No-one is more optimistic about the cost and timing of the NBN rollout than its chief, Bill Morrow.

Mr Morrow gave a glowing review of the timing and cost of Australia’s largest-ever infrastructure project, when he spoke to reporters on Friday.

Mr Morrow says the project will be complete by 2020 with no blowout in the $49 billion budget.

“The amount of taxpayer equity that is put into NBN is capped at $29.5 billion. The amount of peak funding that we'll use before operating cash flow positive is $49 billion,” Mr Morrow said.

“We're on track with that and I have a high degree of confidence that we'll meet that.

“We now have contracts in place to complete the entire build and this in the first time that we've had that so we've removed most of the uncertainty.”

The NBN boss said when the NBN is completed in 2020, Australia will be a world leader in broadband, a big leap up from its current rank of 48th for global internet speed.

“We're making so much momentum and well on track to be the first continent to have a fully connected universal broadband that has 25 megabits a second or better,” he claimed.

“On the speed, 40 per cent of the nation when we're done will have access to a gigabit per second, and that's better than better than any other nation will be at that year 2020.”
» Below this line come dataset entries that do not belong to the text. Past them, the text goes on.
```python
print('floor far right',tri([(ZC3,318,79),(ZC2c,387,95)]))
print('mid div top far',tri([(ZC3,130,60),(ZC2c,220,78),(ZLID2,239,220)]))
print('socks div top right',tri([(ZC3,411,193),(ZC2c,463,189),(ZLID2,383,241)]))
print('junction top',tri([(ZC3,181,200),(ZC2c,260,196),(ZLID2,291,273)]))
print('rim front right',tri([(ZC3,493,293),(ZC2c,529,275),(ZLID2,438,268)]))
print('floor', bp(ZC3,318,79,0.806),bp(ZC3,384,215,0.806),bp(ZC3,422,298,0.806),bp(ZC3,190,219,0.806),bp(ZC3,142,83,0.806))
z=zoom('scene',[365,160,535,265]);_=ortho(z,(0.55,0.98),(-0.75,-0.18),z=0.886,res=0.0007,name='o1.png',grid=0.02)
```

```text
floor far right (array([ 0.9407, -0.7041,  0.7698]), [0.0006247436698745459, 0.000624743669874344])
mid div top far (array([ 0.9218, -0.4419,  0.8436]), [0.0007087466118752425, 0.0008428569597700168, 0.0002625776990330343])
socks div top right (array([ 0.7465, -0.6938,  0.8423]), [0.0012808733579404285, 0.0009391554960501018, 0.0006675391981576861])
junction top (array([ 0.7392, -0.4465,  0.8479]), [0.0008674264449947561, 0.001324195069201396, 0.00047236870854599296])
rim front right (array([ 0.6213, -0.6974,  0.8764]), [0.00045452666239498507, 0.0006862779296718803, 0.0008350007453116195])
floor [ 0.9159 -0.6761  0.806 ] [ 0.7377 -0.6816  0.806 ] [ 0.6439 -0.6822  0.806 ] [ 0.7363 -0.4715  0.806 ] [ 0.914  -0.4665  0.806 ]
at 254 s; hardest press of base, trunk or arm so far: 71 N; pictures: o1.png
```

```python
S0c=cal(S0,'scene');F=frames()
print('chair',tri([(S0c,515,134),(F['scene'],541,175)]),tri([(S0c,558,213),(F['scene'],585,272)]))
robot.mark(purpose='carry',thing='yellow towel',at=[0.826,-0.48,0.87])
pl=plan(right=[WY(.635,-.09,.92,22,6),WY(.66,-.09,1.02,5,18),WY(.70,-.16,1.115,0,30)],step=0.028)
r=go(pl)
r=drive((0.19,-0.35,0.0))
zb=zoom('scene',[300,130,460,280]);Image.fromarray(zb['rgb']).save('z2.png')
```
Internet Australia – a lobby for the online community – says that because large parts of the project will rely on copper wire, the system will be redundant almost as soon as it is completed.

“It seems unlikely that the NBN will actually be completed by 2020 but, even if it is, the reliance on copper wires will make it an inferior product compared to the fibre networks being built around the world,” Internet Australia CEO Laurie Patton said.

“While the NBN has 'passed' three million premises only about one million have bothered to sign up.” 

Mr Morrow denied that the Coalition Government’s cheaper, slower, patchwork of NBN technologies would leave it below standard by 2020.

“I don't think we're unique in that sense. You look around the world and it's a multitude of technologies. They have their own multi technology mix just like we're deploying here,” he said.

“The only difference is that we're making sure every home here in the country gets it and doing it at record pace.”

In a speech to the Australia-Israel Chamber of Commerce, Mr Morrow will reportedly argue that the NBN is critical to small start-ups emerging in garages and bedrooms around the country.

“Think about it. We'll be able to reach 23, 24 million people right from your bedroom,” he said.

“That's an opportunity they very few people have had and I think we're going to see entrepreneurs reach for the sky and say there's no limit to what I can do with my idea.”